Chapter 47
The history of the weeks that followed shall be partly told in David's own words, gathered from those odds-and-ends of paper, old envelopes, the half-sheets of letters, on which he would write sometimes in those hours when he was necessarily apart from Lucy, thrusting them on his return between the leaves of his locked journal, clinging to them as the only possible record of his wife's ebbing life, yet passionately avoiding the sight of them when they were once written.
'RYDAL, AMBLESIDE: _May 5th_--We arrived this afternoon. The day has been glorious. The mountains round the head of the lake, as we drove along it at a foot's pace that the carriage might not shake her, stood out in the sun; the light wind drove the cloud-shadows across their blues and purples; the water was a sheet of light; the larches were all out, though other trees are late; and every breath was perfume.
'But she was too weary to look at it; and before we had gone two miles, it seemed to me that I could think of nothing but the hateful length of the drive, and the ups and downs of the road.
'When we arrived, she would walk into the cottage, and before nurse or I realised what she was doing, she went straight through the little passage which runs from front to back, out into the garden. She stood a moment--in her shawls, with the little white hood she has devised for herself drawn close round her head and face--looking at the river with its rocks and foaming water, at the shoulder of Nab Scar above the trees, at the stone house with the red blinds opposite.

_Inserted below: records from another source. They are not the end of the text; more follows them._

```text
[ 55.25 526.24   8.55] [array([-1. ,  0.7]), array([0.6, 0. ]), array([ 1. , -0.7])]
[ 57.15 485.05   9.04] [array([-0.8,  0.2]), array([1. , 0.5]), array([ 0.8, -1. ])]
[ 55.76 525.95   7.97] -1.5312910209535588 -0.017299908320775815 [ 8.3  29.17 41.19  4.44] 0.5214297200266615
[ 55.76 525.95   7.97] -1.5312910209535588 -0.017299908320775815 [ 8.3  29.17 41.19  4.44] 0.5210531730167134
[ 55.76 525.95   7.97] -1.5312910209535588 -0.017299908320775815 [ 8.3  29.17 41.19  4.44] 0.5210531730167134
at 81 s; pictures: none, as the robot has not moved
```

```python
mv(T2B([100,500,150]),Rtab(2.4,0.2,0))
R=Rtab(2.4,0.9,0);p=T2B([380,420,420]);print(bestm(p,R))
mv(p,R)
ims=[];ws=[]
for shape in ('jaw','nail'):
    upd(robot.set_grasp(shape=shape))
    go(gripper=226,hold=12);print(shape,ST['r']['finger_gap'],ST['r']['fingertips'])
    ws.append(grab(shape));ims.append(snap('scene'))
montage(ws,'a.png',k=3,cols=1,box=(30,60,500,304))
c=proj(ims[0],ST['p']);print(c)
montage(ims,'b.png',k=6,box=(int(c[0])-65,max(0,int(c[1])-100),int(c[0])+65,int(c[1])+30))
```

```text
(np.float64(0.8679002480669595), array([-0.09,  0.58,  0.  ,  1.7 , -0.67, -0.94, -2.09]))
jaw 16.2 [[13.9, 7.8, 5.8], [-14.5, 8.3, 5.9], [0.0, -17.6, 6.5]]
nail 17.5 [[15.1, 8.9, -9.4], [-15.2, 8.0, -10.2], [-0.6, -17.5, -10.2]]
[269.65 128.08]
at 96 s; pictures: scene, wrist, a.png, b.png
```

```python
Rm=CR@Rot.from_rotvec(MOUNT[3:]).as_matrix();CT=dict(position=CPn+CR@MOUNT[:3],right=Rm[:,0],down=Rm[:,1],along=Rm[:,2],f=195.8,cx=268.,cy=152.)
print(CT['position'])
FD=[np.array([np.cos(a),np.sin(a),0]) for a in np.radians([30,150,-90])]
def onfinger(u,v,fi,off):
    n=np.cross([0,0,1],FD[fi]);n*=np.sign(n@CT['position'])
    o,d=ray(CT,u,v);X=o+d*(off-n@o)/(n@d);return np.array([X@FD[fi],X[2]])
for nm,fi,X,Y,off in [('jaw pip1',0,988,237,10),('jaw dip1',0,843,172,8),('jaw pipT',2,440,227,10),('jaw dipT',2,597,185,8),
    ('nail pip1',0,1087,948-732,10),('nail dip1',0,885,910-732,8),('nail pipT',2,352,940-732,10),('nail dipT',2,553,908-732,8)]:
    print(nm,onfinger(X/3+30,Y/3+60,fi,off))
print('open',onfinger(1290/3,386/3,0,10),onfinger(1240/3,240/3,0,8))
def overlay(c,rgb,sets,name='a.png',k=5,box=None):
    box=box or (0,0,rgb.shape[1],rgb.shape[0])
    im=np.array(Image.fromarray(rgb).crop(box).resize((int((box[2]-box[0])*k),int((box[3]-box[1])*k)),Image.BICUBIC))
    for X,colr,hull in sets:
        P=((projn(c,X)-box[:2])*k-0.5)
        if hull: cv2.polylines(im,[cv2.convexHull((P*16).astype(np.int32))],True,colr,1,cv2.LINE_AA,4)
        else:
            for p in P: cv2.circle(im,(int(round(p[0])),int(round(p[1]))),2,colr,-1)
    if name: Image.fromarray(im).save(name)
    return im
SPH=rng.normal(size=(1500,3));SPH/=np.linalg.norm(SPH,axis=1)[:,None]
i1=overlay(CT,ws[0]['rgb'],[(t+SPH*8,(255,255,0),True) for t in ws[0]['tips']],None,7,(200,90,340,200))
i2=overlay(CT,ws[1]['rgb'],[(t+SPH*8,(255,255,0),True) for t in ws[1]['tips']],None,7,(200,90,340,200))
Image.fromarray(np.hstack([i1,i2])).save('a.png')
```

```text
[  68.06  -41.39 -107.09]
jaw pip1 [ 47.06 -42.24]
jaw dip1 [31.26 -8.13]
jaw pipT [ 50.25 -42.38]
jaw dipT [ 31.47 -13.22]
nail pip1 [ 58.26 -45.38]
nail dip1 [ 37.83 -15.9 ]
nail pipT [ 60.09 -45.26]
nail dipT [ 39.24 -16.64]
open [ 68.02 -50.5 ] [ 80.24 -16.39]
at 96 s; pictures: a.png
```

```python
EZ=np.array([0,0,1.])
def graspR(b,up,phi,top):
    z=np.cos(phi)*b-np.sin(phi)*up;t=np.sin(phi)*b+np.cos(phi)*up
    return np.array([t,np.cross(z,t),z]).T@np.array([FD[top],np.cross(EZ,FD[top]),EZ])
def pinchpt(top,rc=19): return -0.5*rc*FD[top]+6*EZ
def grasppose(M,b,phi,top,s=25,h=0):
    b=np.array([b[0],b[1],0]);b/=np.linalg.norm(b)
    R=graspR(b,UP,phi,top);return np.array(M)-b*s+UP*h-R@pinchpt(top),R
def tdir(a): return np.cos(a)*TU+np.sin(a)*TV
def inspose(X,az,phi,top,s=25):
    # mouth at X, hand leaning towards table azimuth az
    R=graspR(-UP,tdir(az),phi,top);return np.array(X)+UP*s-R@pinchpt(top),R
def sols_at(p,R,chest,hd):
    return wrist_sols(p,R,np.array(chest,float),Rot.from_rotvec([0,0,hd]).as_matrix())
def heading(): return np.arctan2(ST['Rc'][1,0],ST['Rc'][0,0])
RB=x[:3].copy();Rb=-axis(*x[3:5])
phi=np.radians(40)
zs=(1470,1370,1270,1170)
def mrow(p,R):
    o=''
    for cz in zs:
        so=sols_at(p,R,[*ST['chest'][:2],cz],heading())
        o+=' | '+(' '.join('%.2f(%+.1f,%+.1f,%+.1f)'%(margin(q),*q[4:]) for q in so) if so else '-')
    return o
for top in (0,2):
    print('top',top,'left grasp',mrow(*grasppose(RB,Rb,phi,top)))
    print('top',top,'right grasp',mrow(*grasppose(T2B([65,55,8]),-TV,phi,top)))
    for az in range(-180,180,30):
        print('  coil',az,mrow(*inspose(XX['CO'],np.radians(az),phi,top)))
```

'"It looks just the same," she said, and the tears rolled down her cheeks.
'We brought her in--nurse and I--and when she had been put comfortably on the low couch I had sent from London beforehand, and had taken some food, she was a little cheered. She made us draw her to the window of the little back sitting-room, and she lay looking out till it was almost dark. But as I foresaw, the pain of coming is more than equal to any pleasure there may be.
'Yet she would come. During those last days in London, when she would hardly speak to us, when she lay in the dark in that awful room all day, and every attempt to feed her or comfort her made her angry, I could not, for a long time, get her to say what she wished about moving, except that she would not go back to Manchester.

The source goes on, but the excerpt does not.